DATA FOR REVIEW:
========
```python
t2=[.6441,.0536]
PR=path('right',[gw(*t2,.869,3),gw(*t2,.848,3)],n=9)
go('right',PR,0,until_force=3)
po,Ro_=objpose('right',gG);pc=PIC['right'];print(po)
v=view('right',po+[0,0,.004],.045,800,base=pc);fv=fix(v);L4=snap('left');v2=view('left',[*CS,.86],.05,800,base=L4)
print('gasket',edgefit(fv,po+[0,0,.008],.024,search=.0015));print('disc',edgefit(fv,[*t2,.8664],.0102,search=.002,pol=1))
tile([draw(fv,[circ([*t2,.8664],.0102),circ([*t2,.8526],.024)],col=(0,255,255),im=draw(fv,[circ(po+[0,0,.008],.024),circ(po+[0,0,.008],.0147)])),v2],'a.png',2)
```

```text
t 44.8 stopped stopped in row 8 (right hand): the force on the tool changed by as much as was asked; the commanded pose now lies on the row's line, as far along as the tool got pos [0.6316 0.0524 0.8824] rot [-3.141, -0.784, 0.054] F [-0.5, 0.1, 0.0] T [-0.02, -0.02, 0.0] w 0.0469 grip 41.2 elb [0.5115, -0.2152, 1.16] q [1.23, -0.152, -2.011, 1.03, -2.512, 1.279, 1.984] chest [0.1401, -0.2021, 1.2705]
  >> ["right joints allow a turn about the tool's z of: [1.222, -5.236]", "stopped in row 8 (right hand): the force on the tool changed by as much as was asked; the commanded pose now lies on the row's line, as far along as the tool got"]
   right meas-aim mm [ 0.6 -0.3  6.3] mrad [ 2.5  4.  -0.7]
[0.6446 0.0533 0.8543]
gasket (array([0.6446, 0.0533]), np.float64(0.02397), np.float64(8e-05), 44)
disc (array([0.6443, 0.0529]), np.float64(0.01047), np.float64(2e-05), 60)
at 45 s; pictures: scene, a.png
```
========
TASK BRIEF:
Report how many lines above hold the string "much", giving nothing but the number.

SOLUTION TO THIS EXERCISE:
2